Skage Simonsen

Personal information
- Full name: Skage Simonsen Lehland
- Date of birth: 12 April 1998 (age 28)
- Place of birth: Grimstad, Norway
- Height: 1.90 m (6 ft 3 in)
- Positions: Attacking midfielder; forward;

Team information
- Current team: Djerv

Youth career
- 0000–2014: Brann

College career
- Years: Team / Apps / (Gls)
- 2018–2019: St. John's Red Storm / 38 / (9)
- 2020–2021: SMU Mustangs / 27 / (10)

Senior career*
- Years: Team / Apps / (Gls)
- 2014–2015: Sandviken / 27 / (6)
- 2015–2017: Fana / 38 / (2)
- 2017: Os TF / 7 / (0)
- 2018: Varegg / 5 / (1)
- 2019: Lokomotiv Oslo / 6 / (5)
- 2021: NY Pancyprian-Freedoms
- 2022: Loudoun United / 25 / (2)
- 2023: Detroit City / 24 / (3)
- 2024: Hartford Athletic / 0 / (0)
- 2024: NY Pancyprian-Freedoms
- 2025: Djerv / 0 / (0)

= Skage Simonsen =

Norwegian footballer (born 1998)

Skage Simonsen Lehland (born 12 April 1998) is a Norwegian professional footballer who plays as an attacking midfielder for SK Djerv.

== Career ==
===Early career & college===
Simonsen played with SK Brann at youth level, before joining various lower league clubs in Norway, including Sandviken, Fana, Os TF, Krohnsminde (futsal), and Varegg.

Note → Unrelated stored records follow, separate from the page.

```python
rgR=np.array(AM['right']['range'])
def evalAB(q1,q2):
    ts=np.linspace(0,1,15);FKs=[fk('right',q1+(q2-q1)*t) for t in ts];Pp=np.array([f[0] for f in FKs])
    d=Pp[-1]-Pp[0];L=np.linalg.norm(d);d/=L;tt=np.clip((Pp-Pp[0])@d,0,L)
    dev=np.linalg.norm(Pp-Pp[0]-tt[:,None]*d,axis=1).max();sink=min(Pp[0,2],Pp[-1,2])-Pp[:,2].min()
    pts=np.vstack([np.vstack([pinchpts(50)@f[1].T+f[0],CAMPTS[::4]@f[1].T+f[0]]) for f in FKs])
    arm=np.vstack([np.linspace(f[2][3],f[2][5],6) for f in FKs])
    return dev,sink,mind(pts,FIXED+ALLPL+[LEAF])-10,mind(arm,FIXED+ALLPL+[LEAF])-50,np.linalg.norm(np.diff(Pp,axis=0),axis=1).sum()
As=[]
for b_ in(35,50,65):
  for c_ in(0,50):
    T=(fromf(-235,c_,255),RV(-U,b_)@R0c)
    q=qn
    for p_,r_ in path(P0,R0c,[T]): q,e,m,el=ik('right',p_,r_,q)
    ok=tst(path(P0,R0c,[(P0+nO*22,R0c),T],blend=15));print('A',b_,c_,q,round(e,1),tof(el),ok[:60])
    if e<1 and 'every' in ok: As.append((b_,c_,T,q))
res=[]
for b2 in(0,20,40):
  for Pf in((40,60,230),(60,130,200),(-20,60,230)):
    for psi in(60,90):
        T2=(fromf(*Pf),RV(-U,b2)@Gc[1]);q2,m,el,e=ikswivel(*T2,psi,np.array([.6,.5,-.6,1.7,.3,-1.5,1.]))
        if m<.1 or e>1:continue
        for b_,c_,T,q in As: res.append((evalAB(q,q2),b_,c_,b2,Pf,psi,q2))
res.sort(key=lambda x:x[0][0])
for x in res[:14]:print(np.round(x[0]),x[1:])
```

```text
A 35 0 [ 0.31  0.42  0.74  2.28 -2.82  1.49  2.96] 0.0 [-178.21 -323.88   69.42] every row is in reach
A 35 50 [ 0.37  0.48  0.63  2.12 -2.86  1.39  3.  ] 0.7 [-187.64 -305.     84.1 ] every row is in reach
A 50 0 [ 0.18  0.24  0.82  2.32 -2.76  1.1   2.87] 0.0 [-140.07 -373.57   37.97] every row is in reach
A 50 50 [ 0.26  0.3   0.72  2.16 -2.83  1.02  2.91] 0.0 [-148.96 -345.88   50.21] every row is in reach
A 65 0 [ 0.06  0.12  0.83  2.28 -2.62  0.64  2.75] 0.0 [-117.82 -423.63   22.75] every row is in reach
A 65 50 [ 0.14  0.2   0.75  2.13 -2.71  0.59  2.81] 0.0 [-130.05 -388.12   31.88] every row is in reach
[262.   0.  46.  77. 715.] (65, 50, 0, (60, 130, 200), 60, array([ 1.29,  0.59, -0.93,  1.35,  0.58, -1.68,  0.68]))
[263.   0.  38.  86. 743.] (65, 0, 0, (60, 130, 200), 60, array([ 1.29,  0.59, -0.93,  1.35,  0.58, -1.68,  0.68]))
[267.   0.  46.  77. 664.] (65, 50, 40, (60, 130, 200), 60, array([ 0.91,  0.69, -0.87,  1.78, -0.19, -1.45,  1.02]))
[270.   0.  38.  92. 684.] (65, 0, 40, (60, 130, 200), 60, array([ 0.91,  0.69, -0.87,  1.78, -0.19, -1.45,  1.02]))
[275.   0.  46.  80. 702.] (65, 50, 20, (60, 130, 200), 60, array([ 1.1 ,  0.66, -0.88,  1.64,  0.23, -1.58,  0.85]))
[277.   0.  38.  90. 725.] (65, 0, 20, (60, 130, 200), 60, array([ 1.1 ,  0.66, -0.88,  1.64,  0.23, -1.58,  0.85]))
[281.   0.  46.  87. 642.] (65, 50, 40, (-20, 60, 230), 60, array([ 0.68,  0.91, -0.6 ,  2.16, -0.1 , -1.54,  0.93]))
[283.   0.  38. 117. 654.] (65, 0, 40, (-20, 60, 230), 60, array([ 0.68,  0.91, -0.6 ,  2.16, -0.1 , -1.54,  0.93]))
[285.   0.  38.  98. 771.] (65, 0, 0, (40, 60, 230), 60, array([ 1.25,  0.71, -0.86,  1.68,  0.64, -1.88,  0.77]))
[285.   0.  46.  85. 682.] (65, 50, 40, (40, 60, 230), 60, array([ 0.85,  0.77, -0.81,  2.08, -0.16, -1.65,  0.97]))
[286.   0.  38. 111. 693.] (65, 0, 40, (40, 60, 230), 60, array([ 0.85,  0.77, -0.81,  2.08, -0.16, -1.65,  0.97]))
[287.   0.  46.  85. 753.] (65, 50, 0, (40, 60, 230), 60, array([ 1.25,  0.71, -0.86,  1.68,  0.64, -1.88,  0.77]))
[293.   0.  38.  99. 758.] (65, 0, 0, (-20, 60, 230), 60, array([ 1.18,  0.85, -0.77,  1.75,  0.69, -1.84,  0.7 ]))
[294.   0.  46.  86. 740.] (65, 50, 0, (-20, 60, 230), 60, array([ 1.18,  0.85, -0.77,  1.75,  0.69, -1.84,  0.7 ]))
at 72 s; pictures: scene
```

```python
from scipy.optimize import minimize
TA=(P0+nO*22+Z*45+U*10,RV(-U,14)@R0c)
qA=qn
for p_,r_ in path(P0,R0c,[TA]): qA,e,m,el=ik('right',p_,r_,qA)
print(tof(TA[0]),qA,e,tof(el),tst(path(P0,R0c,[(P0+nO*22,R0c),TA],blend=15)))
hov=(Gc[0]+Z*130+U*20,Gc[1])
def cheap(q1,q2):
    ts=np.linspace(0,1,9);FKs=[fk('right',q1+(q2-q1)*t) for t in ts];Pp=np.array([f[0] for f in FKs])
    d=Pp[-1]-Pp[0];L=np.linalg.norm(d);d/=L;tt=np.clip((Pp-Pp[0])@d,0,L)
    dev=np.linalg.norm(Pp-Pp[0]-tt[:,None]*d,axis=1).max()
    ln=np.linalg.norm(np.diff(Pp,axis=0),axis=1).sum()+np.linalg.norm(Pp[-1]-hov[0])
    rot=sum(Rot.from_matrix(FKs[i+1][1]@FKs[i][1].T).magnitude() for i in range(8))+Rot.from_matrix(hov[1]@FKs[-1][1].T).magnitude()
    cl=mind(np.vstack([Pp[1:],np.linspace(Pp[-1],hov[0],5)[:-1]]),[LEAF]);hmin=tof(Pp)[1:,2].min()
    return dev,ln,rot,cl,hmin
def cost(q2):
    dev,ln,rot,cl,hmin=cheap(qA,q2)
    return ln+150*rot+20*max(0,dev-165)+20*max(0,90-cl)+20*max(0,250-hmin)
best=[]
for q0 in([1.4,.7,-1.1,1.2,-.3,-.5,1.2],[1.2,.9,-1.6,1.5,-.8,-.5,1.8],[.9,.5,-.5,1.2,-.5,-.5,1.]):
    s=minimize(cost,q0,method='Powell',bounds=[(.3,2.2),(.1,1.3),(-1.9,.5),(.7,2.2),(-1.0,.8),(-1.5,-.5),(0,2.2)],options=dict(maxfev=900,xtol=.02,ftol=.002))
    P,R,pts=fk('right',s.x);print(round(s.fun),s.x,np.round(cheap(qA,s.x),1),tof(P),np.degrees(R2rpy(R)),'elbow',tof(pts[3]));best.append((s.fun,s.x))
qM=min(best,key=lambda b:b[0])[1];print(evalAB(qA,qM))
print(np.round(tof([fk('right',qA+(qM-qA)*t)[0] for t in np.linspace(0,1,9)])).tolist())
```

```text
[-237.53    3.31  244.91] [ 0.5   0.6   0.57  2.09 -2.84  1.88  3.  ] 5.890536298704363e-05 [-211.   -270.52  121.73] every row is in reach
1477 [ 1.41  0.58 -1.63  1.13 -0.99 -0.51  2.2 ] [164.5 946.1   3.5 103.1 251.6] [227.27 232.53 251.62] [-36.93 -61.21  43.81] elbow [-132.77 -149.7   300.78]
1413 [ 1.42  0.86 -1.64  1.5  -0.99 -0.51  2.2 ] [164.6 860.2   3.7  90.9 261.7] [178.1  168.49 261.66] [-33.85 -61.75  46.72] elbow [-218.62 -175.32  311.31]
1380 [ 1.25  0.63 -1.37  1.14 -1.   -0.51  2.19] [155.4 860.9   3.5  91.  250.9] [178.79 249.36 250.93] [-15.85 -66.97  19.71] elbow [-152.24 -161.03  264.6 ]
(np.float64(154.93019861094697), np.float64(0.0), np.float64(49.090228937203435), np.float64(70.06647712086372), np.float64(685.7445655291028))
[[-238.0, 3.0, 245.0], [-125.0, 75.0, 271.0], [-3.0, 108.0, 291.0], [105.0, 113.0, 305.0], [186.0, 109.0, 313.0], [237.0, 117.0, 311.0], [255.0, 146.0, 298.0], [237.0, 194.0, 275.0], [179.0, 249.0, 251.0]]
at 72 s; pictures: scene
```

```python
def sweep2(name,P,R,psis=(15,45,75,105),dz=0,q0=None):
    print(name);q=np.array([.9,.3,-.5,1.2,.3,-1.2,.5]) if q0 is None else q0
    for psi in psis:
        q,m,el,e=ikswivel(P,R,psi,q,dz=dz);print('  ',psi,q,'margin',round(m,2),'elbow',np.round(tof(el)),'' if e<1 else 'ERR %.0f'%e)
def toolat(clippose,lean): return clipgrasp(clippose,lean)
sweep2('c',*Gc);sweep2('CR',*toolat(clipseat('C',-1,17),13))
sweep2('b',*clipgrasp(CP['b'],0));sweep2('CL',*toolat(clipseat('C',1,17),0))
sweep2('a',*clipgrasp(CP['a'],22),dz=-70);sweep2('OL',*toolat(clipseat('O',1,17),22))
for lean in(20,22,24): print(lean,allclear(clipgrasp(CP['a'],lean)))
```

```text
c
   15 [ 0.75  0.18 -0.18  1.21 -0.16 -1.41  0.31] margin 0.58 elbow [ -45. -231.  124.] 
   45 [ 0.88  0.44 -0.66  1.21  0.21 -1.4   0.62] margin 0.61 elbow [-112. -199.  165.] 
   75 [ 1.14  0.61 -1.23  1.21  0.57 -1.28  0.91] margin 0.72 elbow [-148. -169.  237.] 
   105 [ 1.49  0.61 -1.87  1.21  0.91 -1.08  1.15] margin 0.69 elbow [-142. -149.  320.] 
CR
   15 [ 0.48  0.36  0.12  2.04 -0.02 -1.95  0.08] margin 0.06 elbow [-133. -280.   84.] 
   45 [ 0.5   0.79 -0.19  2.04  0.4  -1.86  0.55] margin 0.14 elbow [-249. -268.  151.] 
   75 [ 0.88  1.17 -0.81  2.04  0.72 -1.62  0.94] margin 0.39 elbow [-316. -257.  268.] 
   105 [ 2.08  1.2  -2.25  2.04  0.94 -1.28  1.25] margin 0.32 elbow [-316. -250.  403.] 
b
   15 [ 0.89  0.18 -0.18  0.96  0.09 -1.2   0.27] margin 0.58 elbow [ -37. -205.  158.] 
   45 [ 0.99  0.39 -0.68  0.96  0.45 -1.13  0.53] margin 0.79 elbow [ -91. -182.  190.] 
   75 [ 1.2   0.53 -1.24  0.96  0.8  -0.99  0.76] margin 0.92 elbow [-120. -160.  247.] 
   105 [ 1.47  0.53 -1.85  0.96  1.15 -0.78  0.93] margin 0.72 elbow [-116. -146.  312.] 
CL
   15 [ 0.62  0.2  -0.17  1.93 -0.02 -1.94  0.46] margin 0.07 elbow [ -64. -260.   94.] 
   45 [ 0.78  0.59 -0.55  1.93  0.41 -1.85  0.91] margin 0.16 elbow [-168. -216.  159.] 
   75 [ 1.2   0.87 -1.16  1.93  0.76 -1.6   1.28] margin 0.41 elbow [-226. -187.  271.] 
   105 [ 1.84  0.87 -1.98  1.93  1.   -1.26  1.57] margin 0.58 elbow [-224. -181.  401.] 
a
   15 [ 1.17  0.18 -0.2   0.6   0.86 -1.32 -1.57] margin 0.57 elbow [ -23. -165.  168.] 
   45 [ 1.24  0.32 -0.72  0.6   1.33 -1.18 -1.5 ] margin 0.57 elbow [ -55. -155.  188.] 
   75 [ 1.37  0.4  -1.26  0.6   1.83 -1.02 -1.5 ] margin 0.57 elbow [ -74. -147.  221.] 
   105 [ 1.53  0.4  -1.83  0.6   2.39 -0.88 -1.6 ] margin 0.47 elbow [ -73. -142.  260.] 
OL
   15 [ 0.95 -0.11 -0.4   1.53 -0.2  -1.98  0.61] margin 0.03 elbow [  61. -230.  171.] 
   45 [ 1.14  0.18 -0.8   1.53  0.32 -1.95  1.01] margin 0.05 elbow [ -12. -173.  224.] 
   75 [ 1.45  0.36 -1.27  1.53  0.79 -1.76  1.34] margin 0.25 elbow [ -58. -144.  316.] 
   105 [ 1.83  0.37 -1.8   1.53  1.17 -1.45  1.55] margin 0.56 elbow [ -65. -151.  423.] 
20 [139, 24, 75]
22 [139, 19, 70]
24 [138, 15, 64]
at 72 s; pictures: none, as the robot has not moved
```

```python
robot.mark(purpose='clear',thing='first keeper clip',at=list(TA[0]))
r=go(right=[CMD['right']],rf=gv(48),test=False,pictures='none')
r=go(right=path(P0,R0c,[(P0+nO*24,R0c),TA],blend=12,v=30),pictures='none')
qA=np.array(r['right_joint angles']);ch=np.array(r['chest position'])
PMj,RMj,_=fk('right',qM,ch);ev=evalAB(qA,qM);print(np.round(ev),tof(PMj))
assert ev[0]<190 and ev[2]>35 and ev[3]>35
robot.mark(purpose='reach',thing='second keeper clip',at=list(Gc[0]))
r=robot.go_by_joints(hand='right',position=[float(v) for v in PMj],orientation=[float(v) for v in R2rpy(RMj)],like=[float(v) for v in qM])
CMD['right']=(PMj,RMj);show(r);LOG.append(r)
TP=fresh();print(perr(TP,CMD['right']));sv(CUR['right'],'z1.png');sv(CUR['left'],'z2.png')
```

In 2018, Simonsen moved to the United States to play college soccer at St. John's University. In two seasons in New York, Simonsen made 38 appearances, scoring nine goals and tallying ten assists. He was named Big East Freshman of Year in 2018 and All-Big East Second Team in both seasons. Simonsen transferred to Southern Methodist University in 2020, going on to score ten goals and add four assists to his name in 27 appearances for the Mustangs. He was named AAC First Team in both his seasons at SMU.

While at college, Simosen also traveled back to Norway during the summers to play with Lokomotiv Oslo, where he made six appearances and scored five goals in the Norwegian Third Division. In 2021, he played with fifth-tier US side NY Pancyprian-Freedoms.

=== Professional ===
On 11 January 2022, Simonsen was drafted 69th overall in the 2022 MLS SuperDraft by D.C. United. He signed with D.C. United's USL Championship affiliate side Loudoun United on 8 March 2022.

On 13 December 2022, Simonsen was announced as a new signing for USL Championship side Detroit City FC ahead of their 2023 season.

On 24 January 2024, Simonsen was transferred to Hartford Athletic in exchange for Matthew Sheldon. On 7 March, his contract was mutually terminated.

On 30 March 2025, Simonsen returned to Norway and joined SK Djerv.